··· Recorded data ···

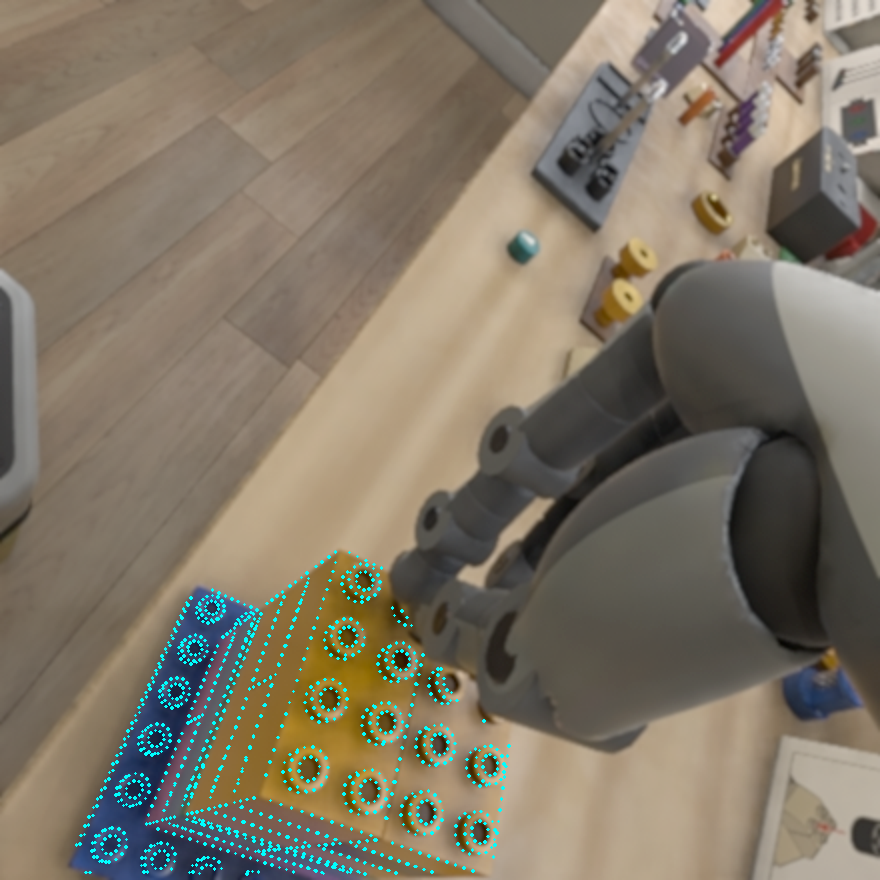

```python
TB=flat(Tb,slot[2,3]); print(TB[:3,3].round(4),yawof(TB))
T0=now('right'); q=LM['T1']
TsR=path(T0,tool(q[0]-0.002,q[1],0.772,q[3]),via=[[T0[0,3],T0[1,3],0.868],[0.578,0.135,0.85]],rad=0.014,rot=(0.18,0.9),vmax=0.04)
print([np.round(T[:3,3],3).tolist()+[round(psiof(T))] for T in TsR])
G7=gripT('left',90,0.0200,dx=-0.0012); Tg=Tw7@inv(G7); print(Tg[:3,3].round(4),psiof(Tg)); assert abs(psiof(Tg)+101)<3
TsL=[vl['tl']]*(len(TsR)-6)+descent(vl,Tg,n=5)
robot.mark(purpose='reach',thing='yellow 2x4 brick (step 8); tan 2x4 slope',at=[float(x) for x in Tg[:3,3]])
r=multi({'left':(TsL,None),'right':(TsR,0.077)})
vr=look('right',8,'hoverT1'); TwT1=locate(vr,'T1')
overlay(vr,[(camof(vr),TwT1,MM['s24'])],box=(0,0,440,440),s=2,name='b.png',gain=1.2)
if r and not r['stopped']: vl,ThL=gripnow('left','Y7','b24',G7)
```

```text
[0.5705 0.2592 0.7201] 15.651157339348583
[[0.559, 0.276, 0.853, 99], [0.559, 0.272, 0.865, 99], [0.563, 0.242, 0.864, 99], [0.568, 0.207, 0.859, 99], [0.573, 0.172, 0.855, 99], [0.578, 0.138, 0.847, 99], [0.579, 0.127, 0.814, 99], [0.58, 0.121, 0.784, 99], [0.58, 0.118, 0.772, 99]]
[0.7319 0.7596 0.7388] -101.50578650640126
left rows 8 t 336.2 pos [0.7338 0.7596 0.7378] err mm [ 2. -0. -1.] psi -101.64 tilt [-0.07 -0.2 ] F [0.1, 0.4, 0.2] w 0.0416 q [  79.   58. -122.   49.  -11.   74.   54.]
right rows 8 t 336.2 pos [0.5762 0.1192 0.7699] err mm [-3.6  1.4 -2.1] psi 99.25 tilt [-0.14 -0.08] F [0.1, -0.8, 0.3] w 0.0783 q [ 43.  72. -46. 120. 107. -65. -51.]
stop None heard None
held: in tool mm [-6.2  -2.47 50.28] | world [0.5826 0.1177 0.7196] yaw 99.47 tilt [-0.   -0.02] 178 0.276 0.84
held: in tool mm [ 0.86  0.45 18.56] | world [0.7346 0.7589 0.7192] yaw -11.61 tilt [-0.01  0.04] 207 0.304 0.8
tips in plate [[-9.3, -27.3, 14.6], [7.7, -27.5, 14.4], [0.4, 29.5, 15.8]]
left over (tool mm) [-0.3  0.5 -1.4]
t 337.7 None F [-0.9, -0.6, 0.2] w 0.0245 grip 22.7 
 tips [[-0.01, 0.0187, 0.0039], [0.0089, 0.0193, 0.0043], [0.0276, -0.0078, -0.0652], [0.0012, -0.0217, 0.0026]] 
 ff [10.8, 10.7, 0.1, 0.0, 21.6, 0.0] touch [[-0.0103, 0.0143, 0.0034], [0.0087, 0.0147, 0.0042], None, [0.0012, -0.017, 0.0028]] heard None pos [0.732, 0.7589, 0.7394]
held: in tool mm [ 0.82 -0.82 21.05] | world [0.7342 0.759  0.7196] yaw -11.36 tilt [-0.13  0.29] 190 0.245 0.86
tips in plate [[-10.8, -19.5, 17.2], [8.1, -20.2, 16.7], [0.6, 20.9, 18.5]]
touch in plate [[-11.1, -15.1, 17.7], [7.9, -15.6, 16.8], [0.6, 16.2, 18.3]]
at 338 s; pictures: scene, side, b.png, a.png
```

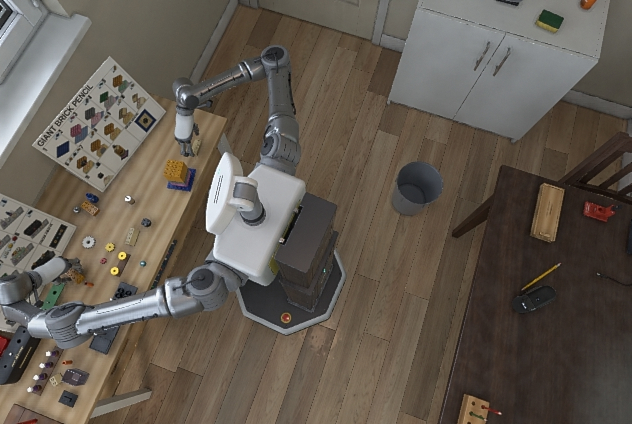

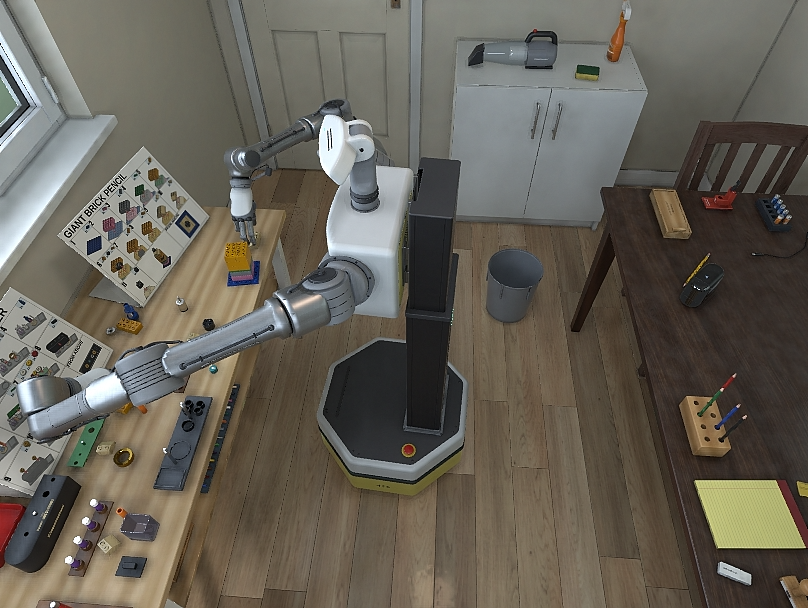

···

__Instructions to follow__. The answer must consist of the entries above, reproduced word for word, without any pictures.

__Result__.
```python
TB=flat(Tb,slot[2,3]); print(TB[:3,3].round(4),yawof(TB))
T0=now('right'); q=LM['T1']
TsR=path(T0,tool(q[0]-0.002,q[1],0.772,q[3]),via=[[T0[0,3],T0[1,3],0.868],[0.578,0.135,0.85]],rad=0.014,rot=(0.18,0.9),vmax=0.04)
print([np.round(T[:3,3],3).tolist()+[round(psiof(T))] for T in TsR])
G7=gripT('left',90,0.0200,dx=-0.0012); Tg=Tw7@inv(G7); print(Tg[:3,3].round(4),psiof(Tg)); assert abs(psiof(Tg)+101)<3
TsL=[vl['tl']]*(len(TsR)-6)+descent(vl,Tg,n=5)
robot.mark(purpose='reach',thing='yellow 2x4 brick (step 8); tan 2x4 slope',at=[float(x) for x in Tg[:3,3]])
r=multi({'left':(TsL,None),'right':(TsR,0.077)})
vr=look('right',8,'hoverT1'); TwT1=locate(vr,'T1')
overlay(vr,[(camof(vr),TwT1,MM['s24'])],box=(0,0,440,440),s=2,name='b.png',gain=1.2)
if r and not r['stopped']: vl,ThL=gripnow('left','Y7','b24',G7)
```

```text
[0.5705 0.2592 0.7201] 15.651157339348583
[[0.559, 0.276, 0.853, 99], [0.559, 0.272, 0.865, 99], [0.563, 0.242, 0.864, 99], [0.568, 0.207, 0.859, 99], [0.573, 0.172, 0.855, 99], [0.578, 0.138, 0.847, 99], [0.579, 0.127, 0.814, 99], [0.58, 0.121, 0.784, 99], [0.58, 0.118, 0.772, 99]]
[0.7319 0.7596 0.7388] -101.50578650640126
left rows 8 t 336.2 pos [0.7338 0.7596 0.7378] err mm [ 2. -0. -1.] psi -101.64 tilt [-0.07 -0.2 ] F [0.1, 0.4, 0.2] w 0.0416 q [  79.   58. -122.   49.  -11.   74.   54.]
right rows 8 t 336.2 pos [0.5762 0.1192 0.7699] err mm [-3.6  1.4 -2.1] psi 99.25 tilt [-0.14 -0.08] F [0.1, -0.8, 0.3] w 0.0783 q [ 43.  72. -46. 120. 107. -65. -51.]
stop None heard None
held: in tool mm [-6.2  -2.47 50.28] | world [0.5826 0.1177 0.7196] yaw 99.47 tilt [-0.   -0.02] 178 0.276 0.84
held: in tool mm [ 0.86  0.45 18.56] | world [0.7346 0.7589 0.7192] yaw -11.61 tilt [-0.01  0.04] 207 0.304 0.8
tips in plate [[-9.3, -27.3, 14.6], [7.7, -27.5, 14.4], [0.4, 29.5, 15.8]]
left over (tool mm) [-0.3  0.5 -1.4]
t 337.7 None F [-0.9, -0.6, 0.2] w 0.0245 grip 22.7 
 tips [[-0.01, 0.0187, 0.0039], [0.0089, 0.0193, 0.0043], [0.0276, -0.0078, -0.0652], [0.0012, -0.0217, 0.0026]] 
 ff [10.8, 10.7, 0.1, 0.0, 21.6, 0.0] touch [[-0.0103, 0.0143, 0.0034], [0.0087, 0.0147, 0.0042], None, [0.0012, -0.017, 0.0028]] heard None pos [0.732, 0.7589, 0.7394]
held: in tool mm [ 0.82 -0.82 21.05] | world [0.7342 0.759  0.7196] yaw -11.36 tilt [-0.13  0.29] 190 0.245 0.86
tips in plate [[-10.8, -19.5, 17.2], [8.1, -20.2, 16.7], [0.6, 20.9, 18.5]]
touch in plate [[-11.1, -15.1, 17.7], [7.9, -15.6, 16.8], [0.6, 16.2, 18.3]]
at 338 s; pictures: scene, side, b.png, a.png
```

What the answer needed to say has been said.